Once, on a visit to the French countryside, I visited the most beautiful, picturesque little country farm I'd ever seen. The farm produced an organic yogurt for the market and, ever the annoying economist, I asked my host how this boutique operation could compete with factory farms. "We couldn't possibly do so," he told me. The farm never came close to profitability and survived only because of deep subsidies.

This revelation led to the inevitable compare-and-contrast discussion between the proud French farmer and the efficiency-oriented American. The punchline of that conversation came back to me Wednesday for a topical reason I'll reveal in a moment. The farmer explained to me that the way to think of his operation was that of a nonprofit that the public willingly supported in order to enjoy truly organic food and the existence of a quaint, noncorporate farm (it was open to visitors, which was how I happened to be there).

Consider President-elect Donald Trump's deal with United Technologies to preserve 1,000 jobs at its Carrier air conditioner factory in Indianapolis instead of moving the jobs to Mexico. News reports suggested that the outsourcing would have saved the company $65 million a year, as the firm planned to pay Mexican workers about one-fifth of the U.S. wage ($5 vs. $25 per hour).

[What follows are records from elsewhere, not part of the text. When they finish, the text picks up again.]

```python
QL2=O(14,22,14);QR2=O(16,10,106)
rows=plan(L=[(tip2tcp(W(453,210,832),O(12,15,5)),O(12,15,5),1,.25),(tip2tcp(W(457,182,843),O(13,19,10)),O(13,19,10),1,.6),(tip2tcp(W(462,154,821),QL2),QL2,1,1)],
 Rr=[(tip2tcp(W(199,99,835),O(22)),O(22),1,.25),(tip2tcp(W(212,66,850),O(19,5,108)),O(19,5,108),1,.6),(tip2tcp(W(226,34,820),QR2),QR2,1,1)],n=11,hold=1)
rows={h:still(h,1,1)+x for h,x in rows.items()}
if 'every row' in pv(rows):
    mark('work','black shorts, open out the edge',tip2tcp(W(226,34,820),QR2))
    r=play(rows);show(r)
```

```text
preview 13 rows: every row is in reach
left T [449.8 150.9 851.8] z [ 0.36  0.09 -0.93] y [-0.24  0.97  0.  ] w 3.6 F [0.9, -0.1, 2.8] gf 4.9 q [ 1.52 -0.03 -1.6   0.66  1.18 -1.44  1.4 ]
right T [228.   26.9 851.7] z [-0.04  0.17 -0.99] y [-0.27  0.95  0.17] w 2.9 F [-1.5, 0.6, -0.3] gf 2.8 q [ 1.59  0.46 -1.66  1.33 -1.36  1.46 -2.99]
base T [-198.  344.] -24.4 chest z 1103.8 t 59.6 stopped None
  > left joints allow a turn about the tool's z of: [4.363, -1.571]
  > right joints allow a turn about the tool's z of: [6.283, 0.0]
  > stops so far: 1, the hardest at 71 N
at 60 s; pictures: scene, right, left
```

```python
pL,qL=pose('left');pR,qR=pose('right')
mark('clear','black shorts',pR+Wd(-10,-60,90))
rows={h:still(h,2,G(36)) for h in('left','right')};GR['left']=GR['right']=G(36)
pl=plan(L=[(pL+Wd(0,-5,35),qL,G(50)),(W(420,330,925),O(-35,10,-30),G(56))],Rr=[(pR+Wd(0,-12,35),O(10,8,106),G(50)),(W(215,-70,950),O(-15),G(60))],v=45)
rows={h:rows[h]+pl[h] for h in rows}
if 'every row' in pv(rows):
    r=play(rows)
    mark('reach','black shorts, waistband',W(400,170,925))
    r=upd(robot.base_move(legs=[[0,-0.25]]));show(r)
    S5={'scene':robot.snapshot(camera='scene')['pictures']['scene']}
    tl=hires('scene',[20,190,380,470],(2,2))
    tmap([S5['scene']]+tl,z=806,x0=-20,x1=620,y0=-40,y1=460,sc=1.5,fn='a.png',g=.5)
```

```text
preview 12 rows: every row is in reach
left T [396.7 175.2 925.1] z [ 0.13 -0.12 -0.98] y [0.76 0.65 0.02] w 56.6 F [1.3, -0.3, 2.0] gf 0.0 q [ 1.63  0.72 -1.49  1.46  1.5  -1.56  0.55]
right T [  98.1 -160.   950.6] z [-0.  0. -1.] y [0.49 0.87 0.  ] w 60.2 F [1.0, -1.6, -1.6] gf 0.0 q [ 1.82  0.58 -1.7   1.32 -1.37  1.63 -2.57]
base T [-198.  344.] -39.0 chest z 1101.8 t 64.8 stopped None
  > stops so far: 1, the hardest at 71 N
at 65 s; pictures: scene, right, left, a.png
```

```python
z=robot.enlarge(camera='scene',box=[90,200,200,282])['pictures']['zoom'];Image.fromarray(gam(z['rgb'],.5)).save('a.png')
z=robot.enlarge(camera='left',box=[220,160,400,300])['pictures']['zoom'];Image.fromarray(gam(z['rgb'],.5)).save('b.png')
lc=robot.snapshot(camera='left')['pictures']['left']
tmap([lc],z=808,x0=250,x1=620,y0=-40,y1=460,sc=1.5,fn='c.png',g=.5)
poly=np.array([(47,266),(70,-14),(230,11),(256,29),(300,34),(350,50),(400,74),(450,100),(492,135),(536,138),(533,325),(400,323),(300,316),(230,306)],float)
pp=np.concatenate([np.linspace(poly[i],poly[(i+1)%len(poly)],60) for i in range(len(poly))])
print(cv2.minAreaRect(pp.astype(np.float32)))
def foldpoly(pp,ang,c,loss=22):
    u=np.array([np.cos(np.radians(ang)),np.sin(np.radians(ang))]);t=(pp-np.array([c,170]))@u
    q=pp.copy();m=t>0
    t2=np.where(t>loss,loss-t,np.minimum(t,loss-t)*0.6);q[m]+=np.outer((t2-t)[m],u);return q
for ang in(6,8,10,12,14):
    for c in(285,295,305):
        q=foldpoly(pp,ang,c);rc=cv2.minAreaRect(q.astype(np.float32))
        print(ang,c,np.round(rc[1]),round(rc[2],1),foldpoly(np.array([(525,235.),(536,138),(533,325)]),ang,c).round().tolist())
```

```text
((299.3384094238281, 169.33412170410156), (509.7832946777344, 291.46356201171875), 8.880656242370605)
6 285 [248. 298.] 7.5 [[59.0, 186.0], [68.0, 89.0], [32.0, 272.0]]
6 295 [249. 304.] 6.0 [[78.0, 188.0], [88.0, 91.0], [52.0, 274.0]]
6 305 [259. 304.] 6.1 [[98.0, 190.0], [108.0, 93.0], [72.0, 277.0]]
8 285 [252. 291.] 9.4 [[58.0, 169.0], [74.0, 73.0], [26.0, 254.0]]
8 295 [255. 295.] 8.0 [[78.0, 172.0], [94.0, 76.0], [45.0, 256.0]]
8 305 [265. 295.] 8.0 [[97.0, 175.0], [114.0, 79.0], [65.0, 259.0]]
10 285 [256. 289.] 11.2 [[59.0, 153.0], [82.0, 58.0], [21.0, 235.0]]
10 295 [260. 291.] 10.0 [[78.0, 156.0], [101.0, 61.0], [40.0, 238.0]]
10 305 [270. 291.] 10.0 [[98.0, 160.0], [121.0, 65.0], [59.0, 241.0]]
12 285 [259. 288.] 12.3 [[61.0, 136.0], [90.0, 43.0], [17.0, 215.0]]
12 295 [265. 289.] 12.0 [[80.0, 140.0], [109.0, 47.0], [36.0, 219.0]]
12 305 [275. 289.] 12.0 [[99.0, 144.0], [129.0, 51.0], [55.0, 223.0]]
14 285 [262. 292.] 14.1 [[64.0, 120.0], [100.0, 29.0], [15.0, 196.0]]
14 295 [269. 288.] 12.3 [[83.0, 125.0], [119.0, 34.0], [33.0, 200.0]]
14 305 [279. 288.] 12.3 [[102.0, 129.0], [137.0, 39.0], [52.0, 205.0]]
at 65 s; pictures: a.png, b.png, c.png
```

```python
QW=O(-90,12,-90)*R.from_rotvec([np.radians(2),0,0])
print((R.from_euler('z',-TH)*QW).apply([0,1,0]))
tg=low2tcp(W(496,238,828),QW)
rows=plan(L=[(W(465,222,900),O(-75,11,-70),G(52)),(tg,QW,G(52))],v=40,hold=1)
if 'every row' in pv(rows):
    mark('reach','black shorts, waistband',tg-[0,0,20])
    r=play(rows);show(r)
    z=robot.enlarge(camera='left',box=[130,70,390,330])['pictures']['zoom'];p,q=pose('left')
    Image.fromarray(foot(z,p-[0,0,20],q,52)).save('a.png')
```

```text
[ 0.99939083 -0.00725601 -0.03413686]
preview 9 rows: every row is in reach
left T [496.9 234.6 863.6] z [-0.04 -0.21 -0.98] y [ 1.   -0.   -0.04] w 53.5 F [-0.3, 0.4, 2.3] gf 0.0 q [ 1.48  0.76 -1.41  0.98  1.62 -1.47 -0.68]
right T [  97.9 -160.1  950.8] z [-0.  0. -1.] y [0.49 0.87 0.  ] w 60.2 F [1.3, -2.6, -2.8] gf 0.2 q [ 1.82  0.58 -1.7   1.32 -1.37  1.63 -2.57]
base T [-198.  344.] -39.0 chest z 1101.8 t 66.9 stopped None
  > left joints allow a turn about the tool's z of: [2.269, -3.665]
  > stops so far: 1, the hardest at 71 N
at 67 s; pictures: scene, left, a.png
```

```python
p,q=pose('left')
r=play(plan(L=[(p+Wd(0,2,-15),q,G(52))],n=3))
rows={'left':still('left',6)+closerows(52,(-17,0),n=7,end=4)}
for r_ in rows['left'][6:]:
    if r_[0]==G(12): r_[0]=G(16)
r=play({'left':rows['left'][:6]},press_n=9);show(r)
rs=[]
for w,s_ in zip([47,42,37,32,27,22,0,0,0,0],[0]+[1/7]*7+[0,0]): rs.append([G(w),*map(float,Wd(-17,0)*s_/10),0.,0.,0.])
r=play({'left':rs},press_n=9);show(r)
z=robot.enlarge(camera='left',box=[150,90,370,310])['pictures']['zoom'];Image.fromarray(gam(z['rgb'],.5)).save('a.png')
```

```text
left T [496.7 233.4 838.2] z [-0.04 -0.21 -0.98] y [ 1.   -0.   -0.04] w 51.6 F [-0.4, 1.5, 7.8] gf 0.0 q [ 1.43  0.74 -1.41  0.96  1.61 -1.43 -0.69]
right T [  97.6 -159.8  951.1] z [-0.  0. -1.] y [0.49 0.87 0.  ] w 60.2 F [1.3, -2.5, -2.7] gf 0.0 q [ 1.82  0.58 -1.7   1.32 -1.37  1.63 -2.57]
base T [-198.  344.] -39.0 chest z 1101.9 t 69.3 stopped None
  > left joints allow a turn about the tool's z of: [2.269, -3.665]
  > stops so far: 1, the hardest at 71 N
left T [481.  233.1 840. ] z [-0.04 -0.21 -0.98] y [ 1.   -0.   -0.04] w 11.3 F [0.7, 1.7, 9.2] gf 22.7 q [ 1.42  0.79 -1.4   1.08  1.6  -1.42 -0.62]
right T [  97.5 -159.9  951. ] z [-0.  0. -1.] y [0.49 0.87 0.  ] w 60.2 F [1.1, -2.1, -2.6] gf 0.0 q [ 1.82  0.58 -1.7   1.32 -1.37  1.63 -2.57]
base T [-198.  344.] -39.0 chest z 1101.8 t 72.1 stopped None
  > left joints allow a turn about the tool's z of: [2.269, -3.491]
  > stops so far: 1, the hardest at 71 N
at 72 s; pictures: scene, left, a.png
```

At this writing, it's not clear what carrots and/or sticks are on offer from various levels of government; the mayor, the governor — who happens to be Vice President-elect Mike Pence — and Trump himself were in on the deal. But company officials essentially said they'd eat the loss in the interest of positive PR, maintaining UTC's lucrative deals with the Defense Department, and doing a solid for the incoming administration. Given annual revenue of $56 billion and profits of $4 billion a year, that may be a perfectly smart business decision for the firm.

But is it good economics?

It certainly doesn't seem like a sustainable way to adapt to the pressures of globalization. Somebody has to make up that wage differential, either taxpayers (subsidies), consumers (higher prices), or shareholders. In fact, as Nelson Schwartz reported in the New York Times, "While the standoff loomed large in the lives of its employees in Indiana, for United Technologies the forgone savings is tiny — equivalent to about 2 cents per share in earnings." (The other way to make up the difference would be productivity, but there's little productivity differential between most new Mexican factories and U.S. ones.)

Members of team Trump claim they might want to do more of these types of interventions. And there's no question that what they did here at Carrier is both smart politics and a real, unequivocal boon for the Carrier workers who get to keep their high-value-added jobs relative to what may otherwise be available to them.

But to make this type of intervention a core part of their job-growth strategy would be a mistake. I don't think Americans want to subsidize factories the way the French subsidize farms. This sort of production cannot be sustained as some sort of noncompetitive museum model, where we push back on trade-induced job losses through tax breaks and government contracts. True, governors and mayors commonly dole out such goodies as bribes to factories to settle in one state vs. another, but that's a zero-sum game, and often ends up as a big waste of precious resources. Meanwhile, it's also a game of corporate Whac-A-Mole. While Trump et al. were brokering this deal, nearby factories were packing up for Mexico.

As I recently wrote, we've generally failed to even try to implement a solution to this problem of global competition eroding our manufacturing base. A systemic approach, as opposed to what Trump is up to here, will require reducing our trade deficit in manufactured goods by pushing back against countries that manage their currencies to make our exports expensive and their exports cheap. It will require investments in advanced manufacturing so we can close the wage gap with productivity. It will require systemic state and older city economic development. It may require direct job creation to employ displaced workers when none of the above comes through.

For all my American efficiency, I see nothing wrong with highly inefficient, yet lovely and healthy, French farms. But let's not conflate that with a sustainable policy to meet the economic needs of the millions of workers, along with their families and communities, on the wrong side of the globalization equation.

Jared Bernstein is former chief economist to Vice President Joe Biden and a senior fellow at the Center on Budget and Policy Priorities. He wrote this article for the Washington Post.